10 juli zijnde, was onze enige verplichting die dag een ideale locatie zoeken om de WK-finale mee te pikken. Allez les Bleus! De campinguitbaters nodigden ons uit op het dorpsfeest met groot scherm. Locatie van dit gebeuren: een grote hangar vol zand, die in voetballoze tijden gebruikt werd als paardenparadijs.

Om niet op te vallen tussen de locals, passeerden we langs de make-up stand en als volbloed Fransman keken we nagelbijtend mee hoe eerst de paal Frankrijks succes in de weg stond en nadien het land in rouw werd gedompeld door de Portugese verlengingstreffer. Wat een echt feest had moeten worden, draaide uit op een ontgoocheling en gedesillusioneerd keerden we terug naar onze avondstek.

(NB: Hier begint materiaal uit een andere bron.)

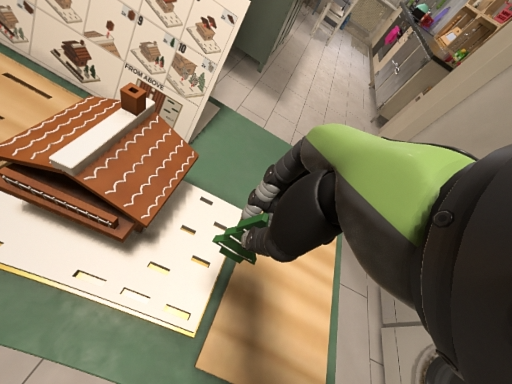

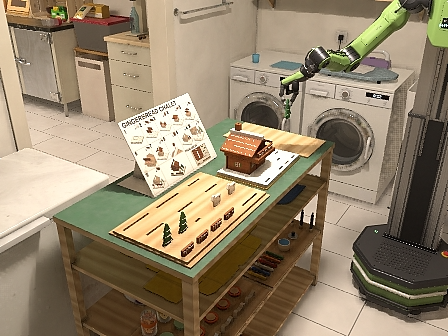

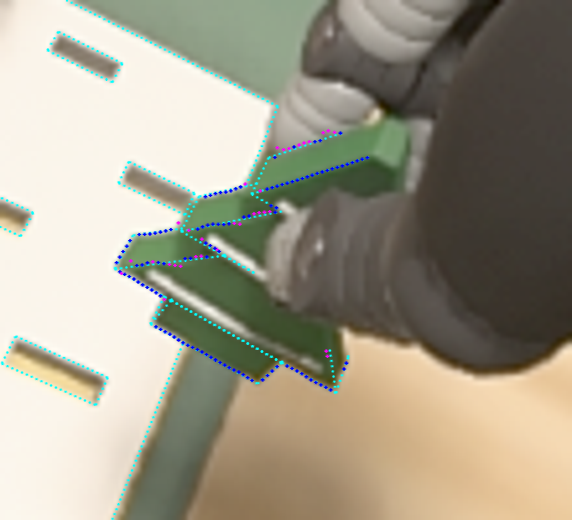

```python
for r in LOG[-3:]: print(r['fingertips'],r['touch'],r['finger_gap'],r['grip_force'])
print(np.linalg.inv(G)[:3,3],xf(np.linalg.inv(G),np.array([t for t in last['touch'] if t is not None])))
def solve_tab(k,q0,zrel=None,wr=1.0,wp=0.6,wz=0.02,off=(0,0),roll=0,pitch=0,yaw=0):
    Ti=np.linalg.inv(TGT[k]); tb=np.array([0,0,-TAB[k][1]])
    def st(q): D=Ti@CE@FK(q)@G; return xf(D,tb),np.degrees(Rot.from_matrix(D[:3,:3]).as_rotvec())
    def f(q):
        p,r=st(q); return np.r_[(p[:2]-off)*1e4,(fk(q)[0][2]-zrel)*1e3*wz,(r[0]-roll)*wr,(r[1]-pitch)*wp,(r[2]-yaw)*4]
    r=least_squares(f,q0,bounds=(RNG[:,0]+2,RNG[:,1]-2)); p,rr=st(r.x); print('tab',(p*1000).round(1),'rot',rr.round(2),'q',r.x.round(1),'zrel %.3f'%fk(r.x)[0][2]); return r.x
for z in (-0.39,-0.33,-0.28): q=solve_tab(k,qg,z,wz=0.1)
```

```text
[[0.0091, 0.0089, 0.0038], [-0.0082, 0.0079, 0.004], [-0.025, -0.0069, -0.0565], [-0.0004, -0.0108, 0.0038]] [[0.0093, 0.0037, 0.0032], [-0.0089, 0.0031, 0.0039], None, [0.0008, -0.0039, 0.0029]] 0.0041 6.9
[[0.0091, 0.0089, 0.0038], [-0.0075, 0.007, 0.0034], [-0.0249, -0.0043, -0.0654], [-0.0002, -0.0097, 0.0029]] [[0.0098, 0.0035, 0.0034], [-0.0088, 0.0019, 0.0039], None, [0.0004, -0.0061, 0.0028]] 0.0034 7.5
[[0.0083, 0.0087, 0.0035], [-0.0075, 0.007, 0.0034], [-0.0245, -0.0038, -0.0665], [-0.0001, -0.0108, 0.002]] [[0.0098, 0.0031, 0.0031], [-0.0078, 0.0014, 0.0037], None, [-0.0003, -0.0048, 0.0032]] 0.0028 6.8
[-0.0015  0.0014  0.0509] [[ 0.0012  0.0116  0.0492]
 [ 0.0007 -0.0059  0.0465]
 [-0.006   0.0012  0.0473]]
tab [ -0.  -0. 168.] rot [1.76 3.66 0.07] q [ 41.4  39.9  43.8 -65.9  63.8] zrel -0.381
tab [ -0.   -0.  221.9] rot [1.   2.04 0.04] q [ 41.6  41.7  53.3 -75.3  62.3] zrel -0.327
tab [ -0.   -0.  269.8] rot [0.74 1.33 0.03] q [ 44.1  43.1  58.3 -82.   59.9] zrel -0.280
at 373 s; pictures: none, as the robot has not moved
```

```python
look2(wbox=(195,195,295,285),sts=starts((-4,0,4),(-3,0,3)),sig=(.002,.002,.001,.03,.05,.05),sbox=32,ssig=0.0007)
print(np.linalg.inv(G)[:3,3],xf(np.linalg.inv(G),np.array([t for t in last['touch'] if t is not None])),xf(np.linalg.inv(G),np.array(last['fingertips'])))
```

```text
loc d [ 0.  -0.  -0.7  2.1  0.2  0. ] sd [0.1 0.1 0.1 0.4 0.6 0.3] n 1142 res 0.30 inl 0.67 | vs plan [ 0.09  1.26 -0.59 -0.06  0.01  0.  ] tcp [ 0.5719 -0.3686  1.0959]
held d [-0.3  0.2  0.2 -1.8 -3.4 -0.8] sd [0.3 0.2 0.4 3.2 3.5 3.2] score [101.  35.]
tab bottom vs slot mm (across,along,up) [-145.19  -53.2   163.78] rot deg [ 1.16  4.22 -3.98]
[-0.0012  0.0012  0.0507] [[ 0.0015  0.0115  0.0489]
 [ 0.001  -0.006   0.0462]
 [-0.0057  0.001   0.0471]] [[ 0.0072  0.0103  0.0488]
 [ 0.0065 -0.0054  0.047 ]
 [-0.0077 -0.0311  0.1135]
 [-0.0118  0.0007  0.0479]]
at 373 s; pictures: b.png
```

Sabotage? Diefstal? Terreur? Pieters snelbinder bleek de dag nadien alleszins verdwenen. Het hele reisplan in duigen denkt u? Een einde in mineur van deze mooie fietsreis? Toch niet beste lezers. Het MacGyvergehalte ging de hoogte in en met een ingenieuze constructie - al zeg ik het zelf - werden de losse eindjes vijf minuten weer aan de fiets vastgeknoopt. Als dapperste volk van alle Galliërs, laten we ons niet zo makkelijk van de wijs brengen.

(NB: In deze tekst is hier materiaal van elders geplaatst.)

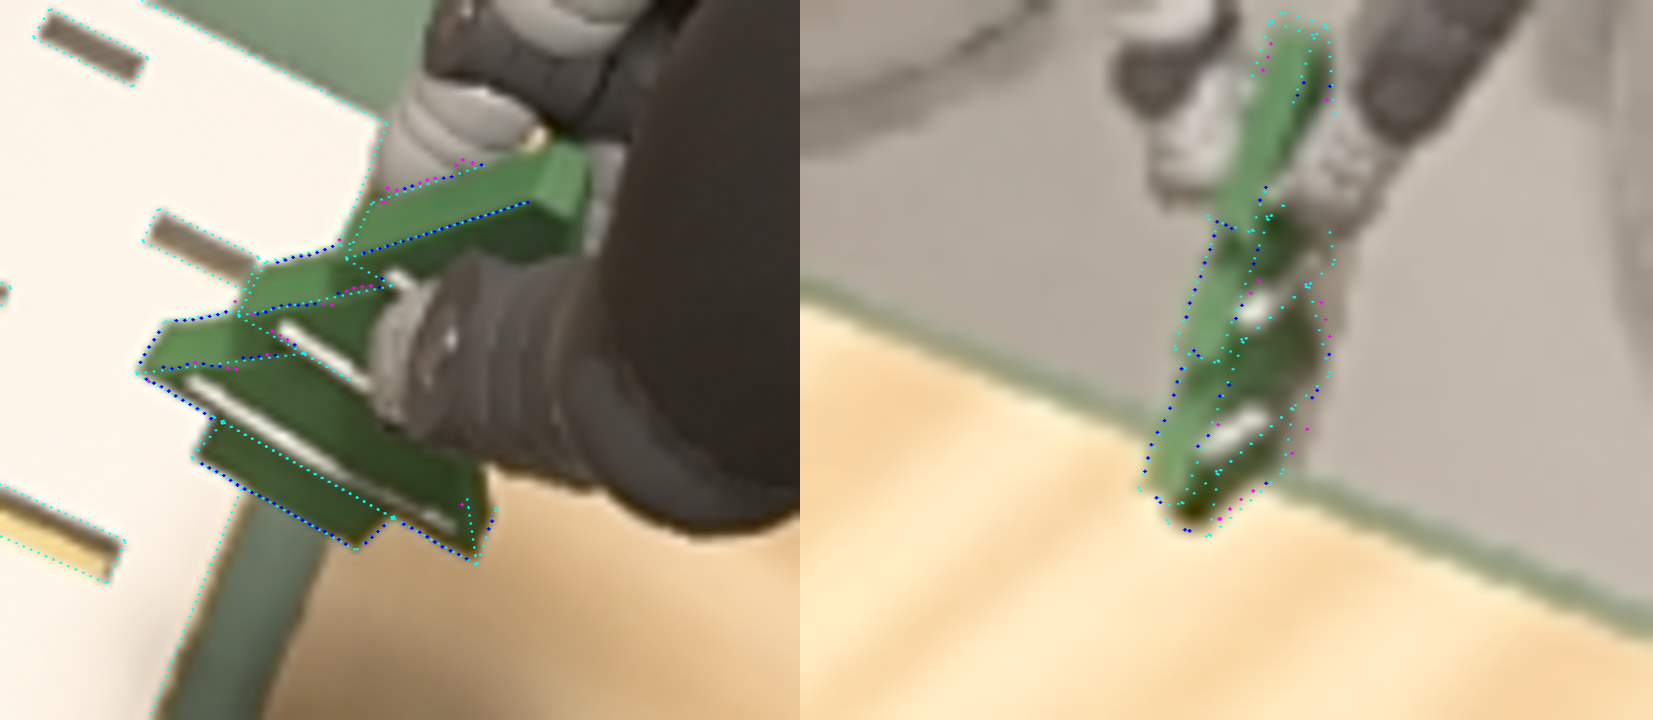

Weer op pad. Stan brandde onderweg een kaartje voor zijn oma of stuurde haar een kaarsje op en na deze Babylonische spraakverwarring, raceten we ondanks Sam kapotte knie naar Caudebec-en-Caux.
Het zoveelste cafeetje werd aangedaan en we maakten ook tijd voor wat cultuur. We werden in de kerkgeheimen ondergedompeld door een Gentse pangermanist, wiens pad we toevallig kruisten. Deze man met een fe-no-me-naal geheugen (dixit zijn vrouw) zette onze arme wannabe historicus Stan met heel wat dédain op zijn plaats bij het gebrek aan essentiële kennis. De klank die onze Gentse gids in zijn minachting uitstiet, is moeilijk in woorden uit te drukken, maar tot het eind onzer dagen, zal dit geluid ons achtervolgen.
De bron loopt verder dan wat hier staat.